In Einzelfällen treten die Reaktionen nur bei bestimmten Rassen auf. Das liegt daran, dass nicht jede Katzenart das genau identische Allergen produziert. Trotzdem kommt es selten vor, dass sich die Allergie nur auf bestimmte Rassen bezieht. Übrigens tritt eine Katzenallergie häufiger auf als eine Hundeallergie, zudem gelten Katzenallergene als aggressiver als Hundeallergene. Und auch Raubkatzen tragen das Allergen in sich.
Es gibt allergiemildernde Medikamente, die die Symptomatik bekämpfen. Dazu gehören Salben gegen Hautirritationen oder Nasensprays. Daneben gibt es eine ursächliche Therapie: die sogenannte Hyposensibilisierung, auch Desensibilisierung. Sie wird von Hautärzten oder Allergologen durchgeführt und setzt an der Wurzel des Problems an. Hierbei wird dein Immunsystem schrittweise an die Allergene gewöhnt, bis es diese akzeptiert oder weitestgehend toleriert.
Eine Garantie, dass die Desensibilisierung erfolgreich ist, gibt es hingegen nicht. Schwere Allergien können bis zu chronischem Asthma bronchiale führen - eine unbehandelte Katzenallergie kann sich arg verschlimmern und auf Dauer eine ernste Bedrohung für die Gesundheit des Betroffenen werden. Hier hilft auch keine Hyposensibilisierung.

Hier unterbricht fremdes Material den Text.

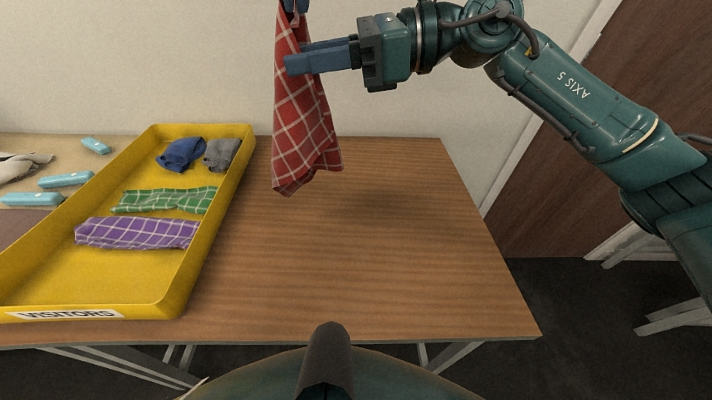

Die geliebte Katze wegzugeben, ist sehr schmerzhaft sowohl für dich als auch für das Tier. Besuche deshalb Züchter oder verbringe viel Zeit mit Katzen im Haus, bevor du dir eine Katze anschaffst. So merkst du, ob sich allergische Reaktionen einstellen.
Beim Arzt kommt meist der sogenannte Pricktest zum Einsatz. Dabei tröpfelt er verschiedene Stoffe auf deinen Unterarm. Wenn nach circa 15 Minuten eine allergische Reaktion auftritt - sie äußert sich zum Beispiel durch gerötete Haut oder leichte Schwellungen -, liegt die Vermutung einer Allergie nahe. Nun folgt in der Regel ein Bluttest.
Der sogenannte Provokationstest wird heute nur noch sporadisch durchgeführt. Hier führt der Arzt das Allergen direkt in die Nase ein, um die vermutete Reaktion hervorzurufen. Da sich die Schwere der möglichen Allergie allerdings nicht voraussagen lässt, birgt diese Methode einige Gefahren, die bis zum allergischen Schock reichen können.
Wenn du trotz Allergie eine Katze halten möchtest, gibt es Tiere, die ein geringeres Allergiepotenzial haben als andere. Katzen sind gemeinhin weniger allergen als Kater und kastrierte Kater sind weniger allergen als nicht kastrierte Kater. Rassen, die wenig Fell verlieren und keine Unterwolle haben, wie Russisch Blau, Sibirische Langhaarkatze, Burma, Balinese oder Siamkatzen, gelten als allergikerfreundlich.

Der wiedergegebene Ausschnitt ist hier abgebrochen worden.